- Yeni geliştirilen bir araştırma modeli, insanların da aralarında bulunduğu plasentalı memeliler grubuna ait erken bir formun dinozorlarla aynı döneme denk geldiğini tespit etti.
- Bu yeni model, türlerin evrimlerini incelemek için fosil kayıtlarından daha doğru sonuç verebilir.
Bizim gibi plasental memelileri tanımlayan temel özelliklerin atalarımızda dinozorları yok eden yok oluş olayından önce mi yoksa sonra mı ortaya çıktığı konusunda uzun süredir devam eden bir tartışma vardı. İngiltere’deki Bristol Üniversitesi ve İsviçre’deki Fribourg Üniversitesinden araştırmacıların yaptığı bir analizin ardından bu tartışma nihayet çözüme kavuşmuş olabilir.
Dinozorları öldüren 66 milyon yıl önceki Kretase-Paleojen (K-Pg) kitlesel yok oluşundan önce hiçbir kesin plasental memeli fosili bulunamamıştı. Ancak fosil kayıtları, soyun dinozorlarla birlikte zaman içinde daha da geriye uzandığını gösteren moleküler saat verilerini ortaya çıkardı.
Moleküler saat verilerinin analizleri, türlerin ortak atalarını belirlemek için zaman içinde düzenli olarak meydana gelen genetik değişiklikleri “geriye sarar”. Araştırmacılar, yeni bir istatistiksel analiz yaklaşımı kullanarak plasental memelilerin en erken formlarının muhtemelen Kretase döneminde ortaya çıktığını ve kısa bir süre için dinozorlarla karıştığını gösterebildiler.
Bristol Üniversitesinden paleobiyolog Emily Carlisle, “Binlerce plasental memeli fosilini bir araya getirdik ve farklı grupların ortaya çıkış ile yok oluş modellerini görebildik. Buna dayanarak, plasental memelilerin ne zaman evrimleştiğini tahmin edebiliyoruz.” diyor.

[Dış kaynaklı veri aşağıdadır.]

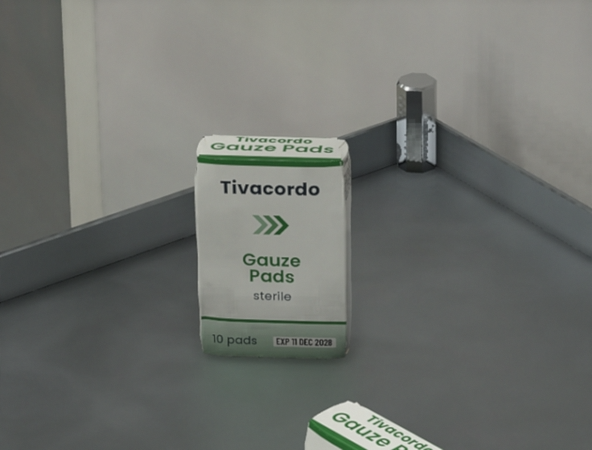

Araştırmacılar tarafından kullanılan model, plasental memelilerin daha modern soylarının ancak asteroid çarpmasından sonra ortaya çıkmaya başladığını da gösteriyor. Dolayısıyla dinozorların -ve çok sayıda başka türün- soyu tükendikten sonra koşulların, çeşitlenme için daha iyi olması mümkün.
380 plasental memeli ailesini temsil eden bir veri setine dayanarak bunların yüzde 21,3’ünün Kretase’ye kadar uzanabileceğini tahmin ediliyor. Buna primatlar, köpekler, kediler, tavşanlar ve yabani tavşanların ortaya çıkmasına neden olan gruplar da dahil. Dahası; simülasyonlar, plasental memelilerin benzer şekilde eski köklere sahip olduğunu gösteren önceki moleküler saat verileriyle iyi bir şekilde eşleşti.
İsviçre’deki Fribourg Üniversitesinden evrimsel biyolog Daniele Silvestro, “Kullandığımız model, soyların fosil kayıtlarında ilk kez ne zaman ortaya çıktıklarına ve soy için zaman içinde tür çeşitliliği modeline dayanarak köken yaşlarını tahmin ediyor. Ayrıca, grubun soyu tükendiğinde son ortaya çıkışlarına dayanarak soy tükenme yaşlarını da tahmin edebilir.” dedi.
Ekip, burada kullanılan modelin, özellikle mevcut fosil sayısı az olduğunda, türlerin evrim yollarını hesaplamak için fosil kayıtlarını veya moleküler verileri kullanmaktan daha doğru olduğunu öne sürüyor.
Araştırmacılar, şimdi geliştirdikleri modelin başka çalışmalarda da kullanılabileceğini umuyor. Fosil sayısallaştırma ve organizma sınıflandırması üzerine daha fazla çalışma yapıldıkça bu istatistiksel yaklaşımla elde edilen sonuçlar da gelişmeye devam edecek.